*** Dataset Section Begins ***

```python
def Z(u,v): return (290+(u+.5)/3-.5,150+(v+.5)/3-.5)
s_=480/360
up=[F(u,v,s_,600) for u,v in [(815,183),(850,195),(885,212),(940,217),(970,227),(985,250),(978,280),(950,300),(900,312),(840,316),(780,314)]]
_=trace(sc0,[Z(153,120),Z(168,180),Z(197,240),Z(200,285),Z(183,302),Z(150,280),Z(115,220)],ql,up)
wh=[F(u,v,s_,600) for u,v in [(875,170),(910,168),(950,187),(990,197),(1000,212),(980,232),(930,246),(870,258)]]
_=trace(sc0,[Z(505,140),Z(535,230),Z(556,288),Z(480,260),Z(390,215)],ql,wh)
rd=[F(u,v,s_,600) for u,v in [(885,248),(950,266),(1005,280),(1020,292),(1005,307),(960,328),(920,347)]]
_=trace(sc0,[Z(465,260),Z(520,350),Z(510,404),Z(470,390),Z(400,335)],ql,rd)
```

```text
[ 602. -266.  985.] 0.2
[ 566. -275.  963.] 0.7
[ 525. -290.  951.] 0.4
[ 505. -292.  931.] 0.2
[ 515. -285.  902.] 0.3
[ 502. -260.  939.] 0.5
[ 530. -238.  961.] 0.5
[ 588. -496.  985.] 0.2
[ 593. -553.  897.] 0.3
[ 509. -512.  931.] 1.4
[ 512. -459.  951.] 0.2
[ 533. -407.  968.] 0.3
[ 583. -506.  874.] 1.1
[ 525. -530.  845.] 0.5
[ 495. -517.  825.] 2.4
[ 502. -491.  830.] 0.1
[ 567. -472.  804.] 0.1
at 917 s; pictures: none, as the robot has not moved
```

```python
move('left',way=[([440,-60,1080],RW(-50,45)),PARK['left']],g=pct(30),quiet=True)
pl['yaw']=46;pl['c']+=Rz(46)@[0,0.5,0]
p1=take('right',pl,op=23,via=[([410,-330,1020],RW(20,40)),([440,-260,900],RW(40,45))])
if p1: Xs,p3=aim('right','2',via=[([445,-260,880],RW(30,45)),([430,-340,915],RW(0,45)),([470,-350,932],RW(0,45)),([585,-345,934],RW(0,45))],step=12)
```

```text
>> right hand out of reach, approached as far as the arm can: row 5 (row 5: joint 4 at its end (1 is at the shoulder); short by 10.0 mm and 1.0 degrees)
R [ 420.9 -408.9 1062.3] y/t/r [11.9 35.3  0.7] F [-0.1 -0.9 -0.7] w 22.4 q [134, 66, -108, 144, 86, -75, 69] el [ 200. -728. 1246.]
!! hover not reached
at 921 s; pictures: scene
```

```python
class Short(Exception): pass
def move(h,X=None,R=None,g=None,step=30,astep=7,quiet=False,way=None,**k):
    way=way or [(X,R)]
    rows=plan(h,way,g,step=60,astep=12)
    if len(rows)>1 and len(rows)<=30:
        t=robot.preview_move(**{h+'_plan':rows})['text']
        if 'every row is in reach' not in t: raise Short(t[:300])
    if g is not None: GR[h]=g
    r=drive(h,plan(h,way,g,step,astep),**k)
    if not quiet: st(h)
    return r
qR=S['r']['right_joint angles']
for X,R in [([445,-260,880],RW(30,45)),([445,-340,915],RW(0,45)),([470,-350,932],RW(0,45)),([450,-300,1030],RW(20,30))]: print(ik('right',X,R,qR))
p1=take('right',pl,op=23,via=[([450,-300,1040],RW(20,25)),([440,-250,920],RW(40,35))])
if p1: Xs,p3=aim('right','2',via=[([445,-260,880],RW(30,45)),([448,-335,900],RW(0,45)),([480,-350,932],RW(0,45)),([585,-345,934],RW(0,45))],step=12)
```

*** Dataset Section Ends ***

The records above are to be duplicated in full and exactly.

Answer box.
```python
def Z(u,v): return (290+(u+.5)/3-.5,150+(v+.5)/3-.5)
s_=480/360
up=[F(u,v,s_,600) for u,v in [(815,183),(850,195),(885,212),(940,217),(970,227),(985,250),(978,280),(950,300),(900,312),(840,316),(780,314)]]
_=trace(sc0,[Z(153,120),Z(168,180),Z(197,240),Z(200,285),Z(183,302),Z(150,280),Z(115,220)],ql,up)
wh=[F(u,v,s_,600) for u,v in [(875,170),(910,168),(950,187),(990,197),(1000,212),(980,232),(930,246),(870,258)]]
_=trace(sc0,[Z(505,140),Z(535,230),Z(556,288),Z(480,260),Z(390,215)],ql,wh)
rd=[F(u,v,s_,600) for u,v in [(885,248),(950,266),(1005,280),(1020,292),(1005,307),(960,328),(920,347)]]
_=trace(sc0,[Z(465,260),Z(520,350),Z(510,404),Z(470,390),Z(400,335)],ql,rd)
```

```text
[ 602. -266.  985.] 0.2
[ 566. -275.  963.] 0.7
[ 525. -290.  951.] 0.4
[ 505. -292.  931.] 0.2
[ 515. -285.  902.] 0.3
[ 502. -260.  939.] 0.5
[ 530. -238.  961.] 0.5
[ 588. -496.  985.] 0.2
[ 593. -553.  897.] 0.3
[ 509. -512.  931.] 1.4
[ 512. -459.  951.] 0.2
[ 533. -407.  968.] 0.3
[ 583. -506.  874.] 1.1
[ 525. -530.  845.] 0.5
[ 495. -517.  825.] 2.4
[ 502. -491.  830.] 0.1
[ 567. -472.  804.] 0.1
at 917 s; pictures: none, as the robot has not moved
```

```python
move('left',way=[([440,-60,1080],RW(-50,45)),PARK['left']],g=pct(30),quiet=True)
pl['yaw']=46;pl['c']+=Rz(46)@[0,0.5,0]
p1=take('right',pl,op=23,via=[([410,-330,1020],RW(20,40)),([440,-260,900],RW(40,45))])
if p1: Xs,p3=aim('right','2',via=[([445,-260,880],RW(30,45)),([430,-340,915],RW(0,45)),([470,-350,932],RW(0,45)),([585,-345,934],RW(0,45))],step=12)
```

```text
>> right hand out of reach, approached as far as the arm can: row 5 (row 5: joint 4 at its end (1 is at the shoulder); short by 10.0 mm and 1.0 degrees)
R [ 420.9 -408.9 1062.3] y/t/r [11.9 35.3  0.7] F [-0.1 -0.9 -0.7] w 22.4 q [134, 66, -108, 144, 86, -75, 69] el [ 200. -728. 1246.]
!! hover not reached
at 921 s; pictures: scene
```

```python
class Short(Exception): pass
def move(h,X=None,R=None,g=None,step=30,astep=7,quiet=False,way=None,**k):
    way=way or [(X,R)]
    rows=plan(h,way,g,step=60,astep=12)
    if len(rows)>1 and len(rows)<=30:
        t=robot.preview_move(**{h+'_plan':rows})['text']
        if 'every row is in reach' not in t: raise Short(t[:300])
    if g is not None: GR[h]=g
    r=drive(h,plan(h,way,g,step,astep),**k)
    if not quiet: st(h)
    return r
qR=S['r']['right_joint angles']
for X,R in [([445,-260,880],RW(30,45)),([445,-340,915],RW(0,45)),([470,-350,932],RW(0,45)),([450,-300,1030],RW(20,30))]: print(ik('right',X,R,qR))
p1=take('right',pl,op=23,via=[([450,-300,1040],RW(20,25)),([440,-250,920],RW(40,35))])
if p1: Xs,p3=aim('right','2',via=[([445,-260,880],RW(30,45)),([448,-335,900],RW(0,45)),([480,-350,932],RW(0,45)),([585,-345,934],RW(0,45))],step=12)
```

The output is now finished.